Atrial Fibrillation Flashcards
What are the most common causes of AF?
mrs SMITH S- sepsis M- mitral valve stenosis / regurgitation I – ischaemic heart disease T - thyrotoxicosis H – hypertension
What are the signs and symptoms of AF?
Often asymptomatic
But signs and symptoms reported can be:
- Palpitations
- Chest pain
- Dyspnea
- Irregularly irregular pulse
- Syncope
- Symptoms of associated conditions e.g. storke, sepsis or thyrotoxicosis
What is the first line investigation of AF? What findings would indicate AF?
- ECG fibrillatory waves (f)
o Missing p waves disorganised electrical activity overrides the organised activity from the sinoatrial node.
o Irregular R-R intervals irregular conduction of electrical impulses to the ventricles.
o Narrow QRS complexes
What are the two-differential diagnosis for an irregularly irregular pulse?
How do you differentiate between the two differentials?
- Atrial fibrillation
- Ventricular ectopics
o To differentiate ventricular ectopics heart rate becomes regular in patients with ventricular ectopics as ventricular ectopics disappear once the heart gets over a certain threshold. This does not happen with AF.
What are the underlying principles of managing atrial fibrillation?
Rate/Rythm Control
Reducing risk of stroke (anti-coagulants).
See diagram in AF and management word document.
Why is cardioversion only considered for patients that have AF presentation < 48 hours or have been anticoagulated for a period of time before attempting cardioversion?
- The moment a patient switches from AF to sinus rhythm presents the highest risk for embolism leading to stroke.
To minimise this risk, patients must have either a short duration of symptoms (less than 48 hours) or be anticoagulated for a period of time prior to attempting cardioversion.
What tools do you use to assess the risk of coagulation and bleeding?
What score do you need to indicate your high risk of coagulation?
Use 2 tools
- CHA2-DS2-VASc score.
- HASBLED score
CHA2-DS2-VASc score > Congestive Heart failure > Hypertension > Age (2pts >75yr, 1pt 65-74yrs) > D- Diabetes > S2 --> stroke or TIA >V --> Vascular Disease (including IHD and peripheral vascular disease). >S --> Sex (female).
CHA2-DS2-VASc
- 0 points no anti-coagulation (but do a trans-thoracic echo to rule out valvular heart disease)

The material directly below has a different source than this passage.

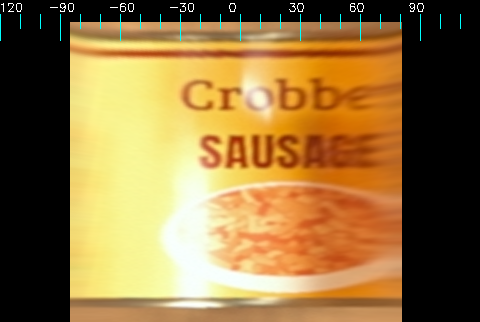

- 1 point if male, start anti-coagulant therapy, if female no
- 2+ points consider anti-coagulant therapy (offer a choice including warfarin and NOACs).
HASBLED Hypertension A- Abnormal liver and/or kidney function S- Stroke (history) B- Bleeding (Hx or tendency) L- Labile INRs whilst on warfarin E- Elderly D- Drugs e.g. NSAIDs, anti-platelets, alcohol (>8 units a week).
Score of 3+ indicates high risk of bleeding.
What is meant by pro-thrombin time and INR?
What does an INR of 2 suggest?
What is the target INR for AF?
Prothrombin time–> time it takes for the blood to clot.
INR ==> Assessment of prothrombin time of a patient compared to a normal healthy adult.
INR 2 ==> it takes twice as long to clot as that of a normal healthy adult.
INR for AF –> 2-3
What is warfarin metabolised by?
What is the anti-dote for warfarin?
What drugs/lifestyle factors/dietary components interfere with the activity of warfarin/its metabolism?
Half-life of warfarin?
cytochrome P450 system
Vitamin K
Antibiotics affect the activity of P450 system. INR is also affected by foods that have vitamin k (e.g. green leafy retables), or those that affect the P450 (e.g. alcohol). So its important to monitor INR whenever there are any changes to the life-style or drugs in patients being treated with warfarin.
Half-life = 1-3 days
Examples of NOACs?
Half-life of NOACs?
Advantages of NOACs over warfarin?
Apixaban, rivaroxaban and dabigatran
7-15 hours
> Similar stroke and bleeding risk as warfarin (or lower).
No monitoring is required
No major interaction problems.
What is paroxysmal AF?
How do you treat it?
What do you need to check before starting this treatment?
Contraindications to this drug?
AF that comes and goes in episodes, usually lasting more than 48 hours.
Flecanide (pill in pocket) approach
Need to check if they have a structural heart defect.
Also need to avoid flecanide in patients with atrial flutter as it can cause 1:1 AV conduction and lead to significant tachycardia.